Vendredi 27 mars, le festival Dooinit visait haut avec 4 groupes : Suz, Bop Alloy, Cali Agents, et Cormega accompagné de Marley Marl. Retour sur cette soirée qui naviguait d’est en ouest, ou le contraire.

Parmi les temps forts attendus, cette soirée en faisait partie. Avec deux grosses têtes d’affiche, Dooinit se voulait gourmand en hip hop. Démarrage de la soirée avec Suz, rappeuse rennaise, un Dj et son backeur. Pas facile d’introduire avant des poids lourds pareil, mais Suz assure le set, textes introspectifs chevillés au corps.


Vient ensuite Bop Alloy, dans une ambiance plutôt jazzy, donnant à Substantial un flow assez chaloupé sur les prods de Marcus D. Un moment frais, assez posé, parfois dansant parfois rêveur.



Un univers qui tranche radicalement avec le suivant, Cali Agents, duo californien formé dans les années 2000 par Rasco et Planet Asia. Flow incisifs et carrés sur productions impeccables, un boom bap trempé dans la sauce ouest. Nappes de piano, scratches fiévreux, le public hoche la tête au fil des titres.

Les deux emcees occupent la scène, soufflant le feu et la glace à l’image de leur dernier album en date, Fire & Ice, mais fêtant surtout les 25 ans de leur album How The West Was One pour lesquels ils sont en tournée. La salle bouillonne et en redemande : Cali Agents assure (et c’est pour ce genre de live qu’on apprécie Dooinit).

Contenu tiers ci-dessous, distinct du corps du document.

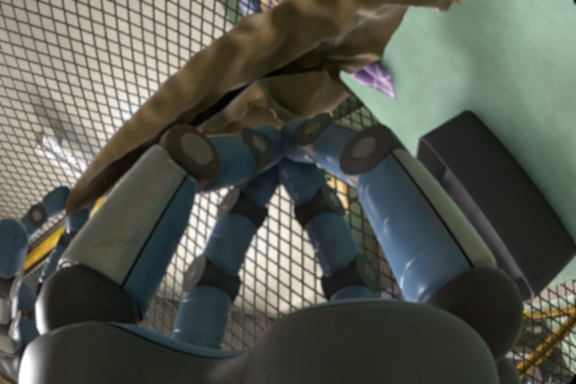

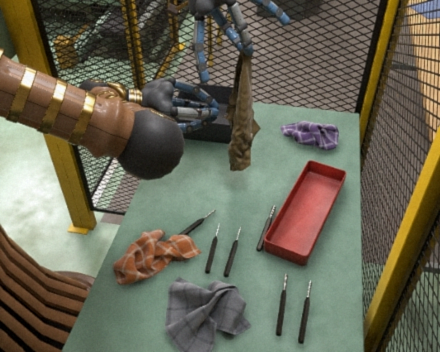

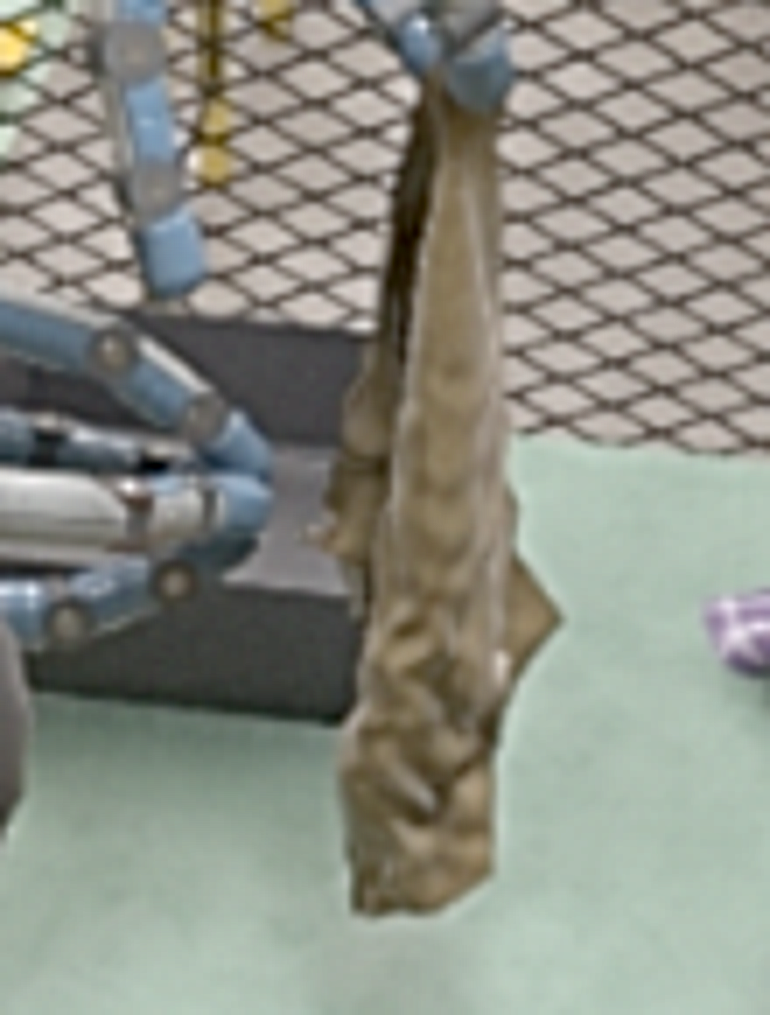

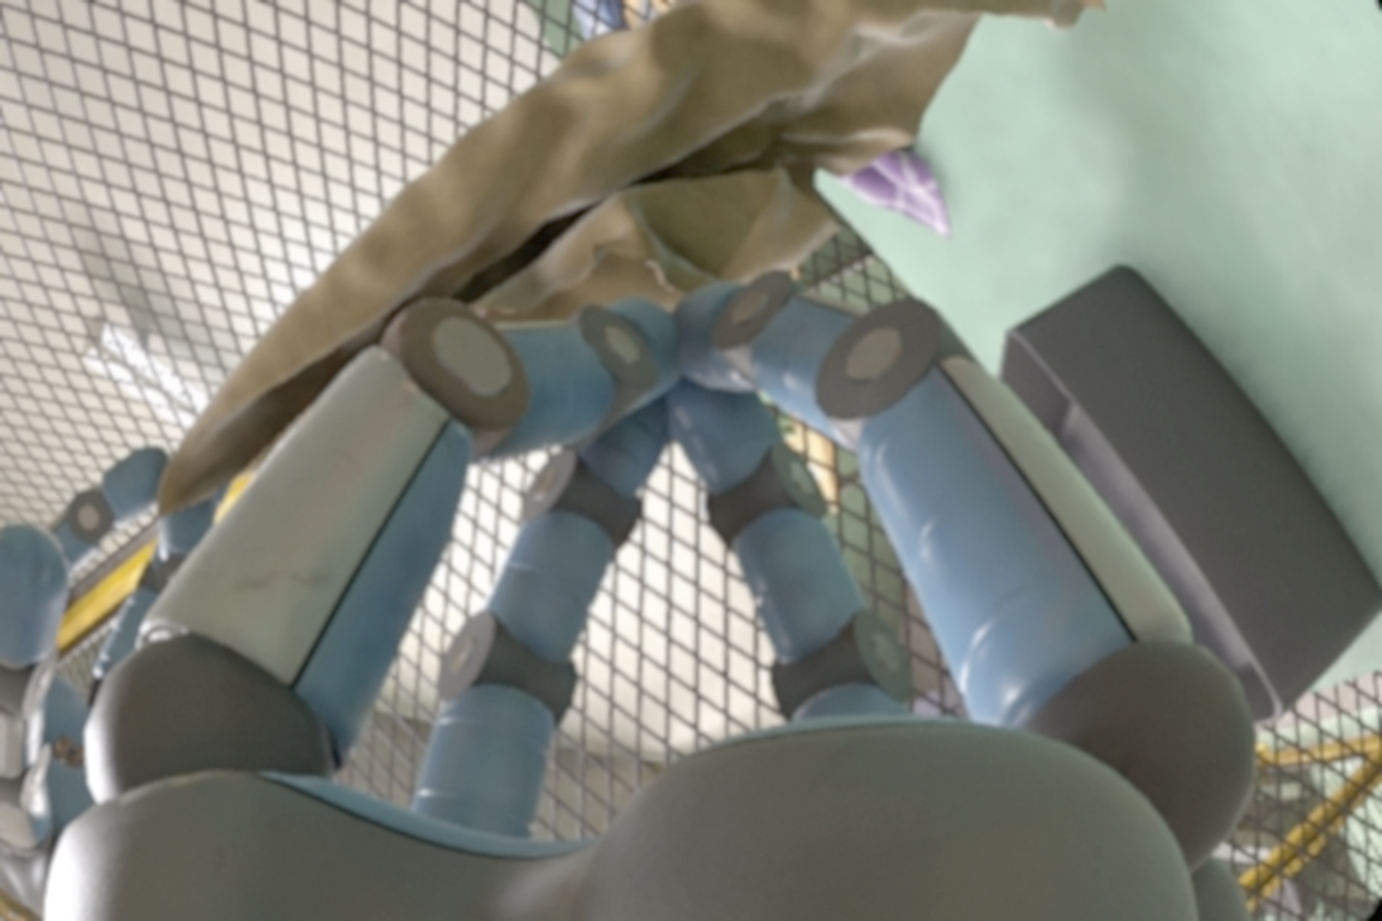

Retour côte est avec deux icônes, le rappeur Cormega et le producteur Marley Marl aux platines. Le genre de programmation qui fait saliver quand on sait que Rennes est l’une des deux seules dates du emcee dans l’hexagone. Bref des légendes vivantes du rap, on passera le CV des collaborations de Marley Marl (Eric B & Rakim, LL Cool J pour ne citer qu’eux) qui nous gratifie d’un petit medley de ses prods histoire de réviser nos classiques.

Au micro donc, Cormega qui nous balance en plein Realness, alternant les titres et chauffant encore plus la salle.


Mais seulement sur une trentaine de minutes, on a pas compté précisémentn mais ce qui est sûr c’est qu’il y a eu un effet soufflé au fromage : Cormega quitte la scène sans revenir, laissant le Dj assurer une fin de concert au goût un peu amer. Goût qui, heureusement, n’efface pas l’ensemble de la soirée comme le festival sait les programmer. Une avant dernière soirée (le festival ayant programmé le lendemain sa traditionnelle battle, et une soirée tournée vers la house avec notamment le Dj Marcellus Pittmanau Bâtiment à modeler). Rendez-vous l’an prochain ? Yes !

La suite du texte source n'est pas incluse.